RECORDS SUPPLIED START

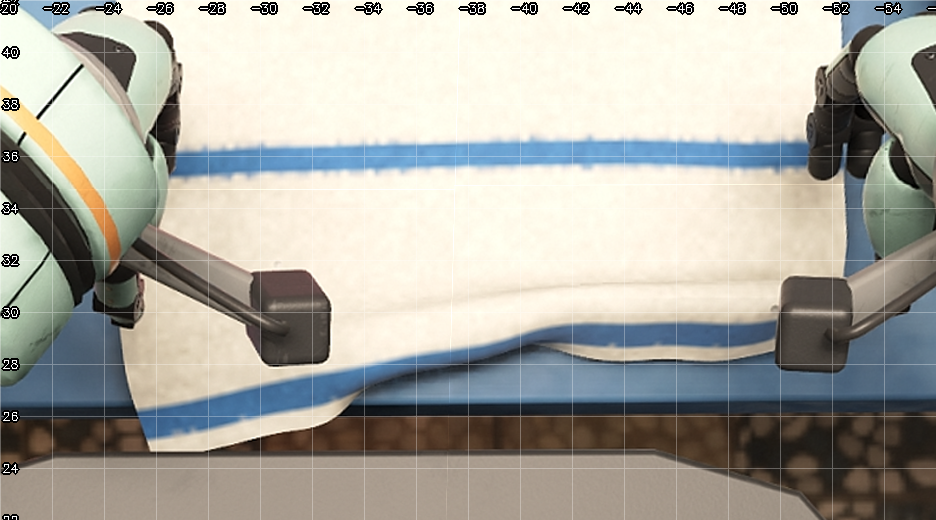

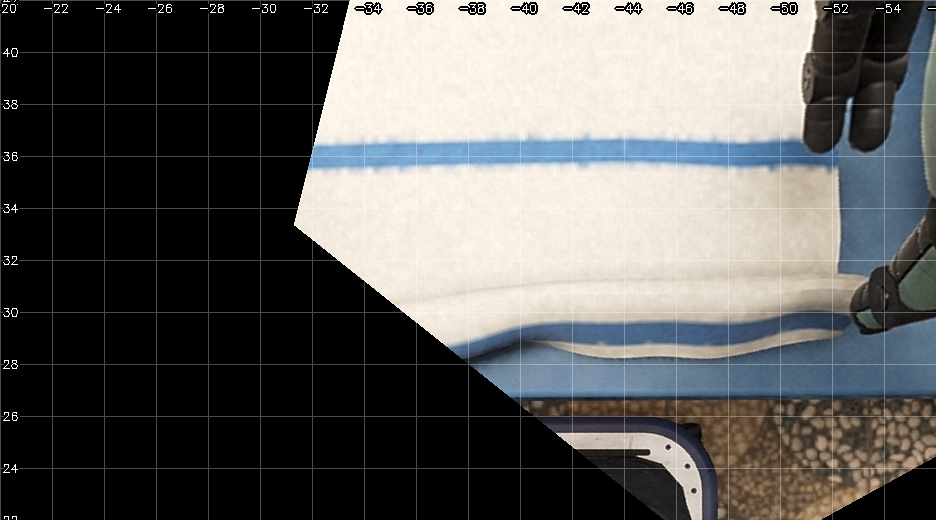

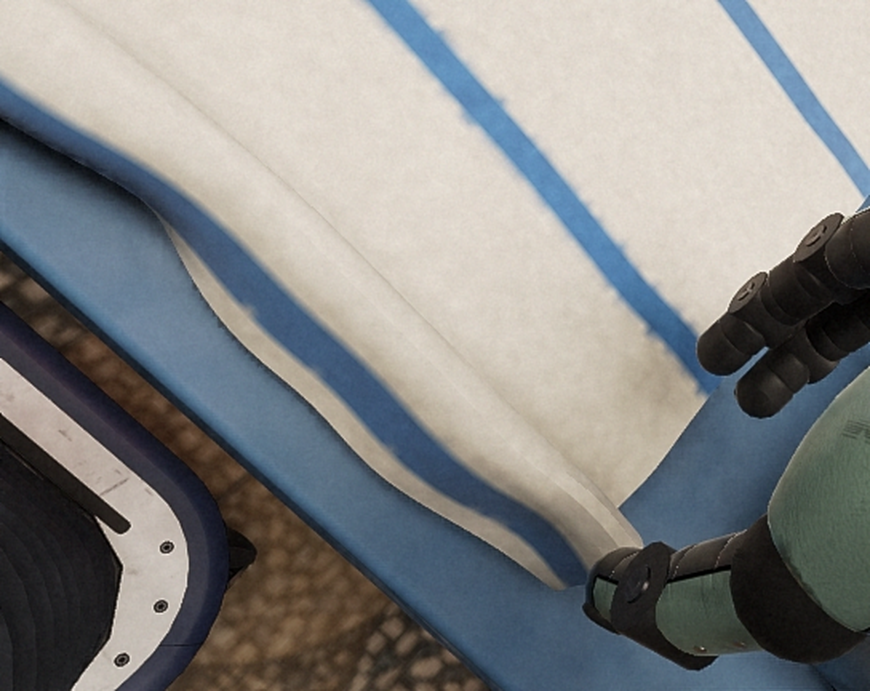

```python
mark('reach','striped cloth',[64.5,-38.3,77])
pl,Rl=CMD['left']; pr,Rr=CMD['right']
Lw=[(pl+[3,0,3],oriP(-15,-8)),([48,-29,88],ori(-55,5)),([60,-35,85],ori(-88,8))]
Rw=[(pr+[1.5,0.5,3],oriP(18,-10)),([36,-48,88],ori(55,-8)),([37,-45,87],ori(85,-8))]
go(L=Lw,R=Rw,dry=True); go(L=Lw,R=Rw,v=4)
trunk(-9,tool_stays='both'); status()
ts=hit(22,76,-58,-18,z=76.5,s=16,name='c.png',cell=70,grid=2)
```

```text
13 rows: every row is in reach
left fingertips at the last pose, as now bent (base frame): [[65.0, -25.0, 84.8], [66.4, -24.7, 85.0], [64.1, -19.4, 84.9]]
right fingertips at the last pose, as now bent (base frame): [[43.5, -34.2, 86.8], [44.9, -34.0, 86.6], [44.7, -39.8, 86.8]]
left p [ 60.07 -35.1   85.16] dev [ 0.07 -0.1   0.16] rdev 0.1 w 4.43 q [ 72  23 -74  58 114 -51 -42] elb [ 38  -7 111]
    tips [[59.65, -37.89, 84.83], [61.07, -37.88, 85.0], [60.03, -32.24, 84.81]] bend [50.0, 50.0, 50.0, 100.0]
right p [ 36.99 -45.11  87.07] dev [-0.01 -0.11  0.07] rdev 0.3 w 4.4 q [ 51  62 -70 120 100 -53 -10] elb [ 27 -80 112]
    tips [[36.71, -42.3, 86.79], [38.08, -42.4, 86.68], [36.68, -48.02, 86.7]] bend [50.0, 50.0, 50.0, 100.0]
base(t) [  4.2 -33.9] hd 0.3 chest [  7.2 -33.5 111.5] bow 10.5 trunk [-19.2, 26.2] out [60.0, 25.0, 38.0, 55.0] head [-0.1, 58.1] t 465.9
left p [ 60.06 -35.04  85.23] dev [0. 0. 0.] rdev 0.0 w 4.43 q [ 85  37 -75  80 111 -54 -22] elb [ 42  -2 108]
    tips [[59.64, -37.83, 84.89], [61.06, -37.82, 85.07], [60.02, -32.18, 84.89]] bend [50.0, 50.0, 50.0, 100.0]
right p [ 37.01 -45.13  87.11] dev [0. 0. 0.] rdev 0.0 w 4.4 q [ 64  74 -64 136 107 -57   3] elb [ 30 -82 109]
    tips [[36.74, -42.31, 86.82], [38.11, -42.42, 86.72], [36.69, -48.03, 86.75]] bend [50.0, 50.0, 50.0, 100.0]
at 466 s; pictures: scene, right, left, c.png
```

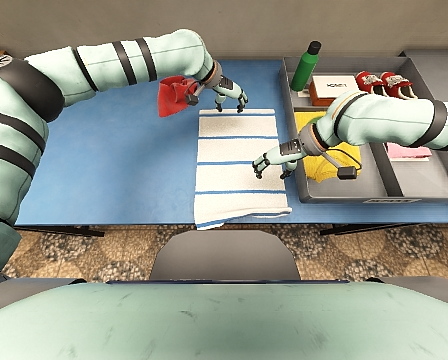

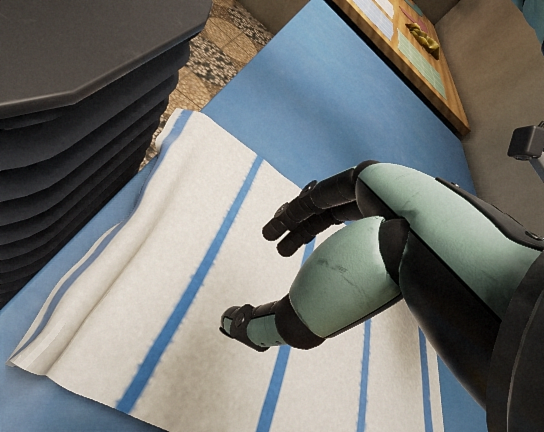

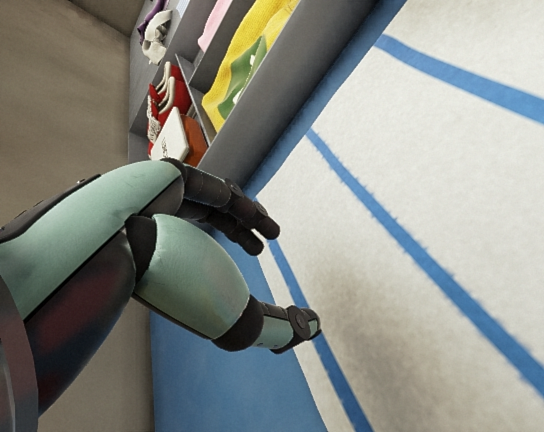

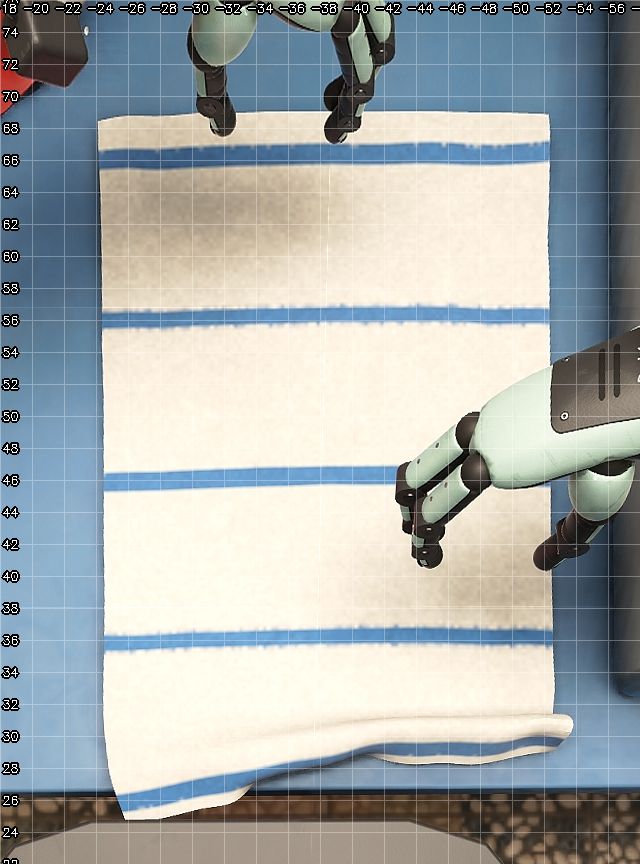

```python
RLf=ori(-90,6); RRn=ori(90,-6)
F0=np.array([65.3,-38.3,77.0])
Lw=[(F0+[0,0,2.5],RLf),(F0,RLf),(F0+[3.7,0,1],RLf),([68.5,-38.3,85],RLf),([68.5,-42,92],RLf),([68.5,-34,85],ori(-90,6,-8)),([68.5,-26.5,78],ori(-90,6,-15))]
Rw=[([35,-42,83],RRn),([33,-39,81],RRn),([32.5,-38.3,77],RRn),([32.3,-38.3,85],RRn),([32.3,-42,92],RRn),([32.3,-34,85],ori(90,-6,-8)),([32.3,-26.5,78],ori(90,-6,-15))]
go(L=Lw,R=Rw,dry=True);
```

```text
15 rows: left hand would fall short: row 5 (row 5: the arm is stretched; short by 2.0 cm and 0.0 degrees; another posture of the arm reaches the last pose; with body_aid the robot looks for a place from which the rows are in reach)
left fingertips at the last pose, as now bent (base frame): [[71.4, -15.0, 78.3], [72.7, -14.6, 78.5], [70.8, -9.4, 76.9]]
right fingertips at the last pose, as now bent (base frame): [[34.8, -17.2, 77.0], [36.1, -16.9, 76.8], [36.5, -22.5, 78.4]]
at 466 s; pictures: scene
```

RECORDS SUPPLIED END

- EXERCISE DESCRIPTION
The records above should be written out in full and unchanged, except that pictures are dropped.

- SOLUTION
```python
mark('reach','striped cloth',[64.5,-38.3,77])
pl,Rl=CMD['left']; pr,Rr=CMD['right']
Lw=[(pl+[3,0,3],oriP(-15,-8)),([48,-29,88],ori(-55,5)),([60,-35,85],ori(-88,8))]
Rw=[(pr+[1.5,0.5,3],oriP(18,-10)),([36,-48,88],ori(55,-8)),([37,-45,87],ori(85,-8))]
go(L=Lw,R=Rw,dry=True); go(L=Lw,R=Rw,v=4)
trunk(-9,tool_stays='both'); status()
ts=hit(22,76,-58,-18,z=76.5,s=16,name='c.png',cell=70,grid=2)
```

```text
13 rows: every row is in reach
left fingertips at the last pose, as now bent (base frame): [[65.0, -25.0, 84.8], [66.4, -24.7, 85.0], [64.1, -19.4, 84.9]]
right fingertips at the last pose, as now bent (base frame): [[43.5, -34.2, 86.8], [44.9, -34.0, 86.6], [44.7, -39.8, 86.8]]
left p [ 60.07 -35.1   85.16] dev [ 0.07 -0.1   0.16] rdev 0.1 w 4.43 q [ 72  23 -74  58 114 -51 -42] elb [ 38  -7 111]
    tips [[59.65, -37.89, 84.83], [61.07, -37.88, 85.0], [60.03, -32.24, 84.81]] bend [50.0, 50.0, 50.0, 100.0]
right p [ 36.99 -45.11  87.07] dev [-0.01 -0.11  0.07] rdev 0.3 w 4.4 q [ 51  62 -70 120 100 -53 -10] elb [ 27 -80 112]
    tips [[36.71, -42.3, 86.79], [38.08, -42.4, 86.68], [36.68, -48.02, 86.7]] bend [50.0, 50.0, 50.0, 100.0]
base(t) [  4.2 -33.9] hd 0.3 chest [  7.2 -33.5 111.5] bow 10.5 trunk [-19.2, 26.2] out [60.0, 25.0, 38.0, 55.0] head [-0.1, 58.1] t 465.9
left p [ 60.06 -35.04  85.23] dev [0. 0. 0.] rdev 0.0 w 4.43 q [ 85  37 -75  80 111 -54 -22] elb [ 42  -2 108]
    tips [[59.64, -37.83, 84.89], [61.06, -37.82, 85.07], [60.02, -32.18, 84.89]] bend [50.0, 50.0, 50.0, 100.0]
right p [ 37.01 -45.13  87.11] dev [0. 0. 0.] rdev 0.0 w 4.4 q [ 64  74 -64 136 107 -57   3] elb [ 30 -82 109]
    tips [[36.74, -42.31, 86.82], [38.11, -42.42, 86.72], [36.69, -48.03, 86.75]] bend [50.0, 50.0, 50.0, 100.0]
at 466 s; pictures: scene, right, left, c.png
```





```python
RLf=ori(-90,6); RRn=ori(90,-6)
F0=np.array([65.3,-38.3,77.0])
Lw=[(F0+[0,0,2.5],RLf),(F0,RLf),(F0+[3.7,0,1],RLf),([68.5,-38.3,85],RLf),([68.5,-42,92],RLf),([68.5,-34,85],ori(-90,6,-8)),([68.5,-26.5,78],ori(-90,6,-15))]
Rw=[([35,-42,83],RRn),([33,-39,81],RRn),([32.5,-38.3,77],RRn),([32.3,-38.3,85],RRn),([32.3,-42,92],RRn),([32.3,-34,85],ori(90,-6,-8)),([32.3,-26.5,78],ori(90,-6,-15))]
go(L=Lw,R=Rw,dry=True);
```

```text
15 rows: left hand would fall short: row 5 (row 5: the arm is stretched; short by 2.0 cm and 0.0 degrees; another posture of the arm reaches the last pose; with body_aid the robot looks for a place from which the rows are in reach)
left fingertips at the last pose, as now bent (base frame): [[71.4, -15.0, 78.3], [72.7, -14.6, 78.5], [70.8, -9.4, 76.9]]
right fingertips at the last pose, as now bent (base frame): [[34.8, -17.2, 77.0], [36.1, -16.9, 76.8], [36.5, -22.5, 78.4]]
at 466 s; pictures: scene
```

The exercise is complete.